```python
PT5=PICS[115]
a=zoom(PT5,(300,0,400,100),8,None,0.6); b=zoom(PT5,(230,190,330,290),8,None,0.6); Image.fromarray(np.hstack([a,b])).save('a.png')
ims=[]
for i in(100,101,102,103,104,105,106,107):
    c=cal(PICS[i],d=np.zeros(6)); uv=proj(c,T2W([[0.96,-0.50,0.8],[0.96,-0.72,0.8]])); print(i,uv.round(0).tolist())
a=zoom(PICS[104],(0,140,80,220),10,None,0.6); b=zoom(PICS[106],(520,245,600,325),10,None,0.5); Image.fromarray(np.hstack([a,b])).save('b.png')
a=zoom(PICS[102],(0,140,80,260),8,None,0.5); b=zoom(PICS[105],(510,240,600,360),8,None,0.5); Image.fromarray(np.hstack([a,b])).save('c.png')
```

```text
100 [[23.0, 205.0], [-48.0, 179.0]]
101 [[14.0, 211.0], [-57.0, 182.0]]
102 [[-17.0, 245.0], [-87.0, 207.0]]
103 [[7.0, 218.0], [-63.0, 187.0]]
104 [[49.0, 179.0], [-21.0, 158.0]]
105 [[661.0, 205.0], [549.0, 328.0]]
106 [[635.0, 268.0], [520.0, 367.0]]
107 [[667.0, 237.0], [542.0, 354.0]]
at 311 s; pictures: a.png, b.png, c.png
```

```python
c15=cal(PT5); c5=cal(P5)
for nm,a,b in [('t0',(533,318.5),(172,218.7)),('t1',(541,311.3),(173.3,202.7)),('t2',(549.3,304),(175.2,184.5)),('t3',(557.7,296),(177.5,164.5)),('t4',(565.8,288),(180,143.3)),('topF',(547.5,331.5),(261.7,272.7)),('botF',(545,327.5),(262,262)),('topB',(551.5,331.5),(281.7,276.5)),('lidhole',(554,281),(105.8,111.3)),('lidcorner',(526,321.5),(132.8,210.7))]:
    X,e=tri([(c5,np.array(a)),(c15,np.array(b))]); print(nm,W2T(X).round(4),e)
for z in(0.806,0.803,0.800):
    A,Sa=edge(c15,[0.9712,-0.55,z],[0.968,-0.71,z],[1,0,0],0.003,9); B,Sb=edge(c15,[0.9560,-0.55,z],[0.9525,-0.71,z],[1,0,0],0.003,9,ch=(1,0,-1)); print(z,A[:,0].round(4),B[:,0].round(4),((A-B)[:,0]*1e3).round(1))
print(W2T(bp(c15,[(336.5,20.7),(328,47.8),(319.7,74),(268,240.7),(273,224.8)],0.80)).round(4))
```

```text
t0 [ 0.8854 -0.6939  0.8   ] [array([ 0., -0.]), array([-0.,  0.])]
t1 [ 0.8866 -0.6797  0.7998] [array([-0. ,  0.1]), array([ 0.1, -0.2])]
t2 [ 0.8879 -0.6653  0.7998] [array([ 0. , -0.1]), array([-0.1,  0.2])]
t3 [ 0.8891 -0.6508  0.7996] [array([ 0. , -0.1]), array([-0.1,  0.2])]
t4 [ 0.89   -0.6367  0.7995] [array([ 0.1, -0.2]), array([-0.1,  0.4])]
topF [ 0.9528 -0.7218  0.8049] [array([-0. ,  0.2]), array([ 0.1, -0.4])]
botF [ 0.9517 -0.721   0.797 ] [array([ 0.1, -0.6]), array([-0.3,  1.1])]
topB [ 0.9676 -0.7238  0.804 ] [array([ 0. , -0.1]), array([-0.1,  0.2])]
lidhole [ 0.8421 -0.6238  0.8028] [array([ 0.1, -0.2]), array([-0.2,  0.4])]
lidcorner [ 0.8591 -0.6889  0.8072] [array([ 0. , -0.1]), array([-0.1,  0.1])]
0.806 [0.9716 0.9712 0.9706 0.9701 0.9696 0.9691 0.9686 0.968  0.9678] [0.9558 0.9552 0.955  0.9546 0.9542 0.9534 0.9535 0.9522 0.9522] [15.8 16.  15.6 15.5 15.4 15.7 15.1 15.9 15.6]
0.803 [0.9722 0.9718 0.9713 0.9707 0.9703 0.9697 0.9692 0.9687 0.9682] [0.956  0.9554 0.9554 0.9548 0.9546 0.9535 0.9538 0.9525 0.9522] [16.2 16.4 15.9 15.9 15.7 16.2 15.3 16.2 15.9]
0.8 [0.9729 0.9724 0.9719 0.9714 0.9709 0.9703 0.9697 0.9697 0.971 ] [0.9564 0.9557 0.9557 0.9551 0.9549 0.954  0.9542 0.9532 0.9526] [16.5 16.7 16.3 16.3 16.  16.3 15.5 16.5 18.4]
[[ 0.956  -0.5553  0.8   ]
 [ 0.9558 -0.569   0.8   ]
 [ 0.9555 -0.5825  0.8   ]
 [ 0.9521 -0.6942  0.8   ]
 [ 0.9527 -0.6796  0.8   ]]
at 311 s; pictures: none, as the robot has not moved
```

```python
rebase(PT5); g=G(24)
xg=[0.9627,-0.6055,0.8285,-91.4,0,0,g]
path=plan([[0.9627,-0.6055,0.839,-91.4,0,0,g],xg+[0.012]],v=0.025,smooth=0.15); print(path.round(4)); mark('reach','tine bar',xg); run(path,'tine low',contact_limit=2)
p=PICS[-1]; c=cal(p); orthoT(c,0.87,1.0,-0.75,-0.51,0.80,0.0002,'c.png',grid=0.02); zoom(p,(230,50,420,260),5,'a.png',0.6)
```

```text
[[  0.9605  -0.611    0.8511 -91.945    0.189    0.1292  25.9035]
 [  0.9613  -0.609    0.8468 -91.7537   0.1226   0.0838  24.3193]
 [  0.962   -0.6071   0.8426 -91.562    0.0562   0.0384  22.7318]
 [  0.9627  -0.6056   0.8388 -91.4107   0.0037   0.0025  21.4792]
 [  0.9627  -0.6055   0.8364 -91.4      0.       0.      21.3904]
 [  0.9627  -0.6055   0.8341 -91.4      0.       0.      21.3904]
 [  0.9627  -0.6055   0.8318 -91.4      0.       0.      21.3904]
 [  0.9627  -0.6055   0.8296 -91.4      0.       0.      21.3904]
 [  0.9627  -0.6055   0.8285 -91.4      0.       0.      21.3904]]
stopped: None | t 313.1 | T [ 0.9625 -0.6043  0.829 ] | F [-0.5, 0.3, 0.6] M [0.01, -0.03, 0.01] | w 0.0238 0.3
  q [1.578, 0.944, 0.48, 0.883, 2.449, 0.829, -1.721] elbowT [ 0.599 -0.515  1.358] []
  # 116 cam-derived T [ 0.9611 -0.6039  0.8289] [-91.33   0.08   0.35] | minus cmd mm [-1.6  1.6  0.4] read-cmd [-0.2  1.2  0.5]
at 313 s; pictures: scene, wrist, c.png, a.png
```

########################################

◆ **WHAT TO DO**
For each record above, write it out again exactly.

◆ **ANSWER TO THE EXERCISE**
```python
PT5=PICS[115]
a=zoom(PT5,(300,0,400,100),8,None,0.6); b=zoom(PT5,(230,190,330,290),8,None,0.6); Image.fromarray(np.hstack([a,b])).save('a.png')
ims=[]
for i in(100,101,102,103,104,105,106,107):
    c=cal(PICS[i],d=np.zeros(6)); uv=proj(c,T2W([[0.96,-0.50,0.8],[0.96,-0.72,0.8]])); print(i,uv.round(0).tolist())
a=zoom(PICS[104],(0,140,80,220),10,None,0.6); b=zoom(PICS[106],(520,245,600,325),10,None,0.5); Image.fromarray(np.hstack([a,b])).save('b.png')
a=zoom(PICS[102],(0,140,80,260),8,None,0.5); b=zoom(PICS[105],(510,240,600,360),8,None,0.5); Image.fromarray(np.hstack([a,b])).save('c.png')
```

```text
100 [[23.0, 205.0], [-48.0, 179.0]]
101 [[14.0, 211.0], [-57.0, 182.0]]
102 [[-17.0, 245.0], [-87.0, 207.0]]
103 [[7.0, 218.0], [-63.0, 187.0]]
104 [[49.0, 179.0], [-21.0, 158.0]]
105 [[661.0, 205.0], [549.0, 328.0]]
106 [[635.0, 268.0], [520.0, 367.0]]
107 [[667.0, 237.0], [542.0, 354.0]]
at 311 s; pictures: a.png, b.png, c.png
```

```python
c15=cal(PT5); c5=cal(P5)
for nm,a,b in [('t0',(533,318.5),(172,218.7)),('t1',(541,311.3),(173.3,202.7)),('t2',(549.3,304),(175.2,184.5)),('t3',(557.7,296),(177.5,164.5)),('t4',(565.8,288),(180,143.3)),('topF',(547.5,331.5),(261.7,272.7)),('botF',(545,327.5),(262,262)),('topB',(551.5,331.5),(281.7,276.5)),('lidhole',(554,281),(105.8,111.3)),('lidcorner',(526,321.5),(132.8,210.7))]:
    X,e=tri([(c5,np.array(a)),(c15,np.array(b))]); print(nm,W2T(X).round(4),e)
for z in(0.806,0.803,0.800):
    A,Sa=edge(c15,[0.9712,-0.55,z],[0.968,-0.71,z],[1,0,0],0.003,9); B,Sb=edge(c15,[0.9560,-0.55,z],[0.9525,-0.71,z],[1,0,0],0.003,9,ch=(1,0,-1)); print(z,A[:,0].round(4),B[:,0].round(4),((A-B)[:,0]*1e3).round(1))
print(W2T(bp(c15,[(336.5,20.7),(328,47.8),(319.7,74),(268,240.7),(273,224.8)],0.80)).round(4))
```

```text
t0 [ 0.8854 -0.6939  0.8   ] [array([ 0., -0.]), array([-0.,  0.])]
t1 [ 0.8866 -0.6797  0.7998] [array([-0. ,  0.1]), array([ 0.1, -0.2])]
t2 [ 0.8879 -0.6653  0.7998] [array([ 0. , -0.1]), array([-0.1,  0.2])]
t3 [ 0.8891 -0.6508  0.7996] [array([ 0. , -0.1]), array([-0.1,  0.2])]
t4 [ 0.89   -0.6367  0.7995] [array([ 0.1, -0.2]), array([-0.1,  0.4])]
topF [ 0.9528 -0.7218  0.8049] [array([-0. ,  0.2]), array([ 0.1, -0.4])]
botF [ 0.9517 -0.721   0.797 ] [array([ 0.1, -0.6]), array([-0.3,  1.1])]
topB [ 0.9676 -0.7238  0.804 ] [array([ 0. , -0.1]), array([-0.1,  0.2])]
lidhole [ 0.8421 -0.6238  0.8028] [array([ 0.1, -0.2]), array([-0.2,  0.4])]
lidcorner [ 0.8591 -0.6889  0.8072] [array([ 0. , -0.1]), array([-0.1,  0.1])]
0.806 [0.9716 0.9712 0.9706 0.9701 0.9696 0.9691 0.9686 0.968  0.9678] [0.9558 0.9552 0.955  0.9546 0.9542 0.9534 0.9535 0.9522 0.9522] [15.8 16.  15.6 15.5 15.4 15.7 15.1 15.9 15.6]
0.803 [0.9722 0.9718 0.9713 0.9707 0.9703 0.9697 0.9692 0.9687 0.9682] [0.956  0.9554 0.9554 0.9548 0.9546 0.9535 0.9538 0.9525 0.9522] [16.2 16.4 15.9 15.9 15.7 16.2 15.3 16.2 15.9]
0.8 [0.9729 0.9724 0.9719 0.9714 0.9709 0.9703 0.9697 0.9697 0.971 ] [0.9564 0.9557 0.9557 0.9551 0.9549 0.954  0.9542 0.9532 0.9526] [16.5 16.7 16.3 16.3 16.  16.3 15.5 16.5 18.4]
[[ 0.956  -0.5553  0.8   ]
 [ 0.9558 -0.569   0.8   ]
 [ 0.9555 -0.5825  0.8   ]
 [ 0.9521 -0.6942  0.8   ]
 [ 0.9527 -0.6796  0.8   ]]
at 311 s; pictures: none, as the robot has not moved
```

```python
rebase(PT5); g=G(24)
xg=[0.9627,-0.6055,0.8285,-91.4,0,0,g]
path=plan([[0.9627,-0.6055,0.839,-91.4,0,0,g],xg+[0.012]],v=0.025,smooth=0.15); print(path.round(4)); mark('reach','tine bar',xg); run(path,'tine low',contact_limit=2)
p=PICS[-1]; c=cal(p); orthoT(c,0.87,1.0,-0.75,-0.51,0.80,0.0002,'c.png',grid=0.02); zoom(p,(230,50,420,260),5,'a.png',0.6)
```

```text
[[  0.9605  -0.611    0.8511 -91.945    0.189    0.1292  25.9035]
 [  0.9613  -0.609    0.8468 -91.7537   0.1226   0.0838  24.3193]
 [  0.962   -0.6071   0.8426 -91.562    0.0562   0.0384  22.7318]
 [  0.9627  -0.6056   0.8388 -91.4107   0.0037   0.0025  21.4792]
 [  0.9627  -0.6055   0.8364 -91.4      0.       0.      21.3904]
 [  0.9627  -0.6055   0.8341 -91.4      0.       0.      21.3904]
 [  0.9627  -0.6055   0.8318 -91.4      0.       0.      21.3904]
 [  0.9627  -0.6055   0.8296 -91.4      0.       0.      21.3904]
 [  0.9627  -0.6055   0.8285 -91.4      0.       0.      21.3904]]
stopped: None | t 313.1 | T [ 0.9625 -0.6043  0.829 ] | F [-0.5, 0.3, 0.6] M [0.01, -0.03, 0.01] | w 0.0238 0.3
  q [1.578, 0.944, 0.48, 0.883, 2.449, 0.829, -1.721] elbowT [ 0.599 -0.515  1.358] []
  # 116 cam-derived T [ 0.9611 -0.6039  0.8289] [-91.33   0.08   0.35] | minus cmd mm [-1.6  1.6  0.4] read-cmd [-0.2  1.2  0.5]
at 313 s; pictures: scene, wrist, c.png, a.png
```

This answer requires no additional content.